Tubuhnya ceking, berkulit putih, dengan mata kerap dipicingkan ketika
bicara. Seorang kutu buku, tapi ia bisa kerasukan seekor singa jika
melihat mimbar dan massa. "Harus ketemu. Jangan sampai gue salah baca
ntar siang," ujarnya. Dia mengacak-acak rambutnya, menoleh ke kiri dan
kanan. Sesekali mendengus. Lalu melihat tumpukan dokumen fotokopian
terjilid rapi, dan mengambilnya satu eksemplar.
Ia membacanya
lagi, dan lagi. Sebuah tumpahan pemikiran dari perdebatan panjang, dan
tentu saja panas. Ada sebuah kalimat tegas di bagian pembuka, sebuah
manifesto politik dengan intro kelak memantik kemarahan penguasa. "Tak
ada demokrasi di Indonesia", begitu bunyinya. Ia kembali mengacak-acak
rambutnya, dan memicingkan mata. Biasanya ada kacamata tersangkut di
atas kepalanya itu, tapi kini ia lupa menaruhnya di mana.
Seorang
rekannya bertubuh tambun duduk bersila sambil mencatat sesuatu di atas
kertas. Ia memperhatikan si kutu buku yang masih gusar itu. "Begitu saja
lupa. Itu kacamatamu di tepi kusen jendela," ujarnya. Ia bicara dengan
suara tertahan. Bukan karena marah, tapi menjaga sebatang korek api yang
digigit dari entah kapan agar tak terjatuh dari bibirnya.
Si
kutu buku terus membaca. Suara printer belum juga berhenti. Seperti
terus merekam semua jeritan mereka yang ditindas penguasa dan tertulis
di buku pernyataan politik para anak muda itu. Mereka mewakili kemarahan
dari satu generasi yang dibungkam di zaman orde baru. Tiga media
dibreidel dua tahun sebelumnya, aksi buruh ditumpas, para petani dihajar
saat menuntut tanah yang dirampas semena-mena.
Pada siang
harinya, di sebuah kantor tempat para pengacara yang setia memberi
bantuan hukum pada rakyat dihinakan haknya, si kutu buku dan
kawan-kawannya membaca manifesto itu dengan gagah. Besoknya koran-koran
menaruh peristiwa politik langka itu di halaman depan: telah lahir
sebuah partai baru, yang nekad melawan kediktatoran orde baru.

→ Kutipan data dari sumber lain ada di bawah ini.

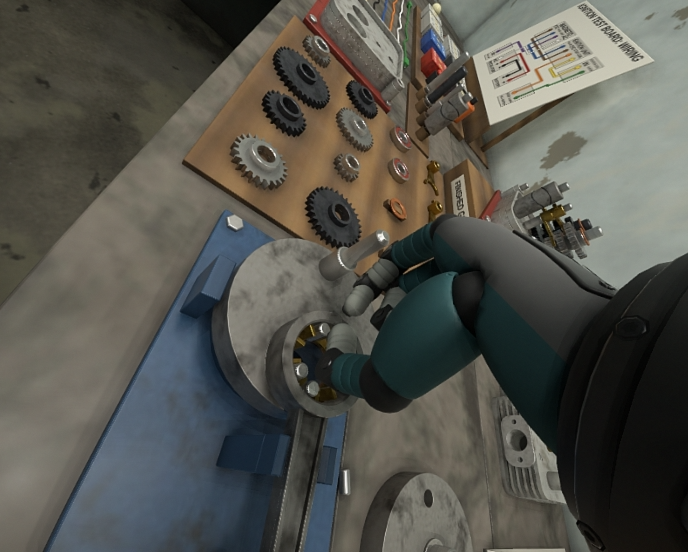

Sepekan kemudian badai politik itu datang. Partai baru itu dituduh biang
kerusuhan pada 27 Juli. Aktivisnya diburu, semua organisasi pendukung
mereka masuk daftar hitam. Si kutu buku ditangkap kurang dari dua bulan
kemudian. Politik kian panas, ketidakpuasan makin merata, rakyat dan
mahasiwa turun ke jalan dengan kemarahan laksana guliran bola bara
raksasa. Mereka, anak-anak muda dari sekujur nusantara itu, terus
membelah diri mirip amuba yang berlipat ganda.
Sampai suatu
hari, setelah dua tahun penuh gejolak, di televisi seorang diktator yang
mendadak ditinggal para pemuja dan penjilatnya, tampil dengan suara
galau menyatakan mundur dari kekuasaan. Lalu sebuah jalan baru terbuka
buat republik: reformasi. Sebuah tatanan politik baru muncul membuka
pintu bagi siapa saja, dan kelak termasuk seorang bekas walikota,
berpeluang menjadi presiden.
Jl F Gang Z2. Sebuah rumah kontrakan
itu masih di sana ketika penghuninya dikejar, ditangkap, dan dipenjara.
Kini mungkin sulit mencarinya di tengah labirin ingatan yang mulai
pudar. Tak ada lagi teriakan printer mirip gergaji mesin. Di tempat itu
suara mereka yang ditindas penguasa pernah dicatat, disuarakan garang,
dan juga berdarah. Ia sejujurnya hanya bermodalkan nyali dan kegilaan
anak-anak muda yang kurang tidur malam. Atau mimpi si kutu buku yang
bahkan lupa di mana kacamatanya disimpan.